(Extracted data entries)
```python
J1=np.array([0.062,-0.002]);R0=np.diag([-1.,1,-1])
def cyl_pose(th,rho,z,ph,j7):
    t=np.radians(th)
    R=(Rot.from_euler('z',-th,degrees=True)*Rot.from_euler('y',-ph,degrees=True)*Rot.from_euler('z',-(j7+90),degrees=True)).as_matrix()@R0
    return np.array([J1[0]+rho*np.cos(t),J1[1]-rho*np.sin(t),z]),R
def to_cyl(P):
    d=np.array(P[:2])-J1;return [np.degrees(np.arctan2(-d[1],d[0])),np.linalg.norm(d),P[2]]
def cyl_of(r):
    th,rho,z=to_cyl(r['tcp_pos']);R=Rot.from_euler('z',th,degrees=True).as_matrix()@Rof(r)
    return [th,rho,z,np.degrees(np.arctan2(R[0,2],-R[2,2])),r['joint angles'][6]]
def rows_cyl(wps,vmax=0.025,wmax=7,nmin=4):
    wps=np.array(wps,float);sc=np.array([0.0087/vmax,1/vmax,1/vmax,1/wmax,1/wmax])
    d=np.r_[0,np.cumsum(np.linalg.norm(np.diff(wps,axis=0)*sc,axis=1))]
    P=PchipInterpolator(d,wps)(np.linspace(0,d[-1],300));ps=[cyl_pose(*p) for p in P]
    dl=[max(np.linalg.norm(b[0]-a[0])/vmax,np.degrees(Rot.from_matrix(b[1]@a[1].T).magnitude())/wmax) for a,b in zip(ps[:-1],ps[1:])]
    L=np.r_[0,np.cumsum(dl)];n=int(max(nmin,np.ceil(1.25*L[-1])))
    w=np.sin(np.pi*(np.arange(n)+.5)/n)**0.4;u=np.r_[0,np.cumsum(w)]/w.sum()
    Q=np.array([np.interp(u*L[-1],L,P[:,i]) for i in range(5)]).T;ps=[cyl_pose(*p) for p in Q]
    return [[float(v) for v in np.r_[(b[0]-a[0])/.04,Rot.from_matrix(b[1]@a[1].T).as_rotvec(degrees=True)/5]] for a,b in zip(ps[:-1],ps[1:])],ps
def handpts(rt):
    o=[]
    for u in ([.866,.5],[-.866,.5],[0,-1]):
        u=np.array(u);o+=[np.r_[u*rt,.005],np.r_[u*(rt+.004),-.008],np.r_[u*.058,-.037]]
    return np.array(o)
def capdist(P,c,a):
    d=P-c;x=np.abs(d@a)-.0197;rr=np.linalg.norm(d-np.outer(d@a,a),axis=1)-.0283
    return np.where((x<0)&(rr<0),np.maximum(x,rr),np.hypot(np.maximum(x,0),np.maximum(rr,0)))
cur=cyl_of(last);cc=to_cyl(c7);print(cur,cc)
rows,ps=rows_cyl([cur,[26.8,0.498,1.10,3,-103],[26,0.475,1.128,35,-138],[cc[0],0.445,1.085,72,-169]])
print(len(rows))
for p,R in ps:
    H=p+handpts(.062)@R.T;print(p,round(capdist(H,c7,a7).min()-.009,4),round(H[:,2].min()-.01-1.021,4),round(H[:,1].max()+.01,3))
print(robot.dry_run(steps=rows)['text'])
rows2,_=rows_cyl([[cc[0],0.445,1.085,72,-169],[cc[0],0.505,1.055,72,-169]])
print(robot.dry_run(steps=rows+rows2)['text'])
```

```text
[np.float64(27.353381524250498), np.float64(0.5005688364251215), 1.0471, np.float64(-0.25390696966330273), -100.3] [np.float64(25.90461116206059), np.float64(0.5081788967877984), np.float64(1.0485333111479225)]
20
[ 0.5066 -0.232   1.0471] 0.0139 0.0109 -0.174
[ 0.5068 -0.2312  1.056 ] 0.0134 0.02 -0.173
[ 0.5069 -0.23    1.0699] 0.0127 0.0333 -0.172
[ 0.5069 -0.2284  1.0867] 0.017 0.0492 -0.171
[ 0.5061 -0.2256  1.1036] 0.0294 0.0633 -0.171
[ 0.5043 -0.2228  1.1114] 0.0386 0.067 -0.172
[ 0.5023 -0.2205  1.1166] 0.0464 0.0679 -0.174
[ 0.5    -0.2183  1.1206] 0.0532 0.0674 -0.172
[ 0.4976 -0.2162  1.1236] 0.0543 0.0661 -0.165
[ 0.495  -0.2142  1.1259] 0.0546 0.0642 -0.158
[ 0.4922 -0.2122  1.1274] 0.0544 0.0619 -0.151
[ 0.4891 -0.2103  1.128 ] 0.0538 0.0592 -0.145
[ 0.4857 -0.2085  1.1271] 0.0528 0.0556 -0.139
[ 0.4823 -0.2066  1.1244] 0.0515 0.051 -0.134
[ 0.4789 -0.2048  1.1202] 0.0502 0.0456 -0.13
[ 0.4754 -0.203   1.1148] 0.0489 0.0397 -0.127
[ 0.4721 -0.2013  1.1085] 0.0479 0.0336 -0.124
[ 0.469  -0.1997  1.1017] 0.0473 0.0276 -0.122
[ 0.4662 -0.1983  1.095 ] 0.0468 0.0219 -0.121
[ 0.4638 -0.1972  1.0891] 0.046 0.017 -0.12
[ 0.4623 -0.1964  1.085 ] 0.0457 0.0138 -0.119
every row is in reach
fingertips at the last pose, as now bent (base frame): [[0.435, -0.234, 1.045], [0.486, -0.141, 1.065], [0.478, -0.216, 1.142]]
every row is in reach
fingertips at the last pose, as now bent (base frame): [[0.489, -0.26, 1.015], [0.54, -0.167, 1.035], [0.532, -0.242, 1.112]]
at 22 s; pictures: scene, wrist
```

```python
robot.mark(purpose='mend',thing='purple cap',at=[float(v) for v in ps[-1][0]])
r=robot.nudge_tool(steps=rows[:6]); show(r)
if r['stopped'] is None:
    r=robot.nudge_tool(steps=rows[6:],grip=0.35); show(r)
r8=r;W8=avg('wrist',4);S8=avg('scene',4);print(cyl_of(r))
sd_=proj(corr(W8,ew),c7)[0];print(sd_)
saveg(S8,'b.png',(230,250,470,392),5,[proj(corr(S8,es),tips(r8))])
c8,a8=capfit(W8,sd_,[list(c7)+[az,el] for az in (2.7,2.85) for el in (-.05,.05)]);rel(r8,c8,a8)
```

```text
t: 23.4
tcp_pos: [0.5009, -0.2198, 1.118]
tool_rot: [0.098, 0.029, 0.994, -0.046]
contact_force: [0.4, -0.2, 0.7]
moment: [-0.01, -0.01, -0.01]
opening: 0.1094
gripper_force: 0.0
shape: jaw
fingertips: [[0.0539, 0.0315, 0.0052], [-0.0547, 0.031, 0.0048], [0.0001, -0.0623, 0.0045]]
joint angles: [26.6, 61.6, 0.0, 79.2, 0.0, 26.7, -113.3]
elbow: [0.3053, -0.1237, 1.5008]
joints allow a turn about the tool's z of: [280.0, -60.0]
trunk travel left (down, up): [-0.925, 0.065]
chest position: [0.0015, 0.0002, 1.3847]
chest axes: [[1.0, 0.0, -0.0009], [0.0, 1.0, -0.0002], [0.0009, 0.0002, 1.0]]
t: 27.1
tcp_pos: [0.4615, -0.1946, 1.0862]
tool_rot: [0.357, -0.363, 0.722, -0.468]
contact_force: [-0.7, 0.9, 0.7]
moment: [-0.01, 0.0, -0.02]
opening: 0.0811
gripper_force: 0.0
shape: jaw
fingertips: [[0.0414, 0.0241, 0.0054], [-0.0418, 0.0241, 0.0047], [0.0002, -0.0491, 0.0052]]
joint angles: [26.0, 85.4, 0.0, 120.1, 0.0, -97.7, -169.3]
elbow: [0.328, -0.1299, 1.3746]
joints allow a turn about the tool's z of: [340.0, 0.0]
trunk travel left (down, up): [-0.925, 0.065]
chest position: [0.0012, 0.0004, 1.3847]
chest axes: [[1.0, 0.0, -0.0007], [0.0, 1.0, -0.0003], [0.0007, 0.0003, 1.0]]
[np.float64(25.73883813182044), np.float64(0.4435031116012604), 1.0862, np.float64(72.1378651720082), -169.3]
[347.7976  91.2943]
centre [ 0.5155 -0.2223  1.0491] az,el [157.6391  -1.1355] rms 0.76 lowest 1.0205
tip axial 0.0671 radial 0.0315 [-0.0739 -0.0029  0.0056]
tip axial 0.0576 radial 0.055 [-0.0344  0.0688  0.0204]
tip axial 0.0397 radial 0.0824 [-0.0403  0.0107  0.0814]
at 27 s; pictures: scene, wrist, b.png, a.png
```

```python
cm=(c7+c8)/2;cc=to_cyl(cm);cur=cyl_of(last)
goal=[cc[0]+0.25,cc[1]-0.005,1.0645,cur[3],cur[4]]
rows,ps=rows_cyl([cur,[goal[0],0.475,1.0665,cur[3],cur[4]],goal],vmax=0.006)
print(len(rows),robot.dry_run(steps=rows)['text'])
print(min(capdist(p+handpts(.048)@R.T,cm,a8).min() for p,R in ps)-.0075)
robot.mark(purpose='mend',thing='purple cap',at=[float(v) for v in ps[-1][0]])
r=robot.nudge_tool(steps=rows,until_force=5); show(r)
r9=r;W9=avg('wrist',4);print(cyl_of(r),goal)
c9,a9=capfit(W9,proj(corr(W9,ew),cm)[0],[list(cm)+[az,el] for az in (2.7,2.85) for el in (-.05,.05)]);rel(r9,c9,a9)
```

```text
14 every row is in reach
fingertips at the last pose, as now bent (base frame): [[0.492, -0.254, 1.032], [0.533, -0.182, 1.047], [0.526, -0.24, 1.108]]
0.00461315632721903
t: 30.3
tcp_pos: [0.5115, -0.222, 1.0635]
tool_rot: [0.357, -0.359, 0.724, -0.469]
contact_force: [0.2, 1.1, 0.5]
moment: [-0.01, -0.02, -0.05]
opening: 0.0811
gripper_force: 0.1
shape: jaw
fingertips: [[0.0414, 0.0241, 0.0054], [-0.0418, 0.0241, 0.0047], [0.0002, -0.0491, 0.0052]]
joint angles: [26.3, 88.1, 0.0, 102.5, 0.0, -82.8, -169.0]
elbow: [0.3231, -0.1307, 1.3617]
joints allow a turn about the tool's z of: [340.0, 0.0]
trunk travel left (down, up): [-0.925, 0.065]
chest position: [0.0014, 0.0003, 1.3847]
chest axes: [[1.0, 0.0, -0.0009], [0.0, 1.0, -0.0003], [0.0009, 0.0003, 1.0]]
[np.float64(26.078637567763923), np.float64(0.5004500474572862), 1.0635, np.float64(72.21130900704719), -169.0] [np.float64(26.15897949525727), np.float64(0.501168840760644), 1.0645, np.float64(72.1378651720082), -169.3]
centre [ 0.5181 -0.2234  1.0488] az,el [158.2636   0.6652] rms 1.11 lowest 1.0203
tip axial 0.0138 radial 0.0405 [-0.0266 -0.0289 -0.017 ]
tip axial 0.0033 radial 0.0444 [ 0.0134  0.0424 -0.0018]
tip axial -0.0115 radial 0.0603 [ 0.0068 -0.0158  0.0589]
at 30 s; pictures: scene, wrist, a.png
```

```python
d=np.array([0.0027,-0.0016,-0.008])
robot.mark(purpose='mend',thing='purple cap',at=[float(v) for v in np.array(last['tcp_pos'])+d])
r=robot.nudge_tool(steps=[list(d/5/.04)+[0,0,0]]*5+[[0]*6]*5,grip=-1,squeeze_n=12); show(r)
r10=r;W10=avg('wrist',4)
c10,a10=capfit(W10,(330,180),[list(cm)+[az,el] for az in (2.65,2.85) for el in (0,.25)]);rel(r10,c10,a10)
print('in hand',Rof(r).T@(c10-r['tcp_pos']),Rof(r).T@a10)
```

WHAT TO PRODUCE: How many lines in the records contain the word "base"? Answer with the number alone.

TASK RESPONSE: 3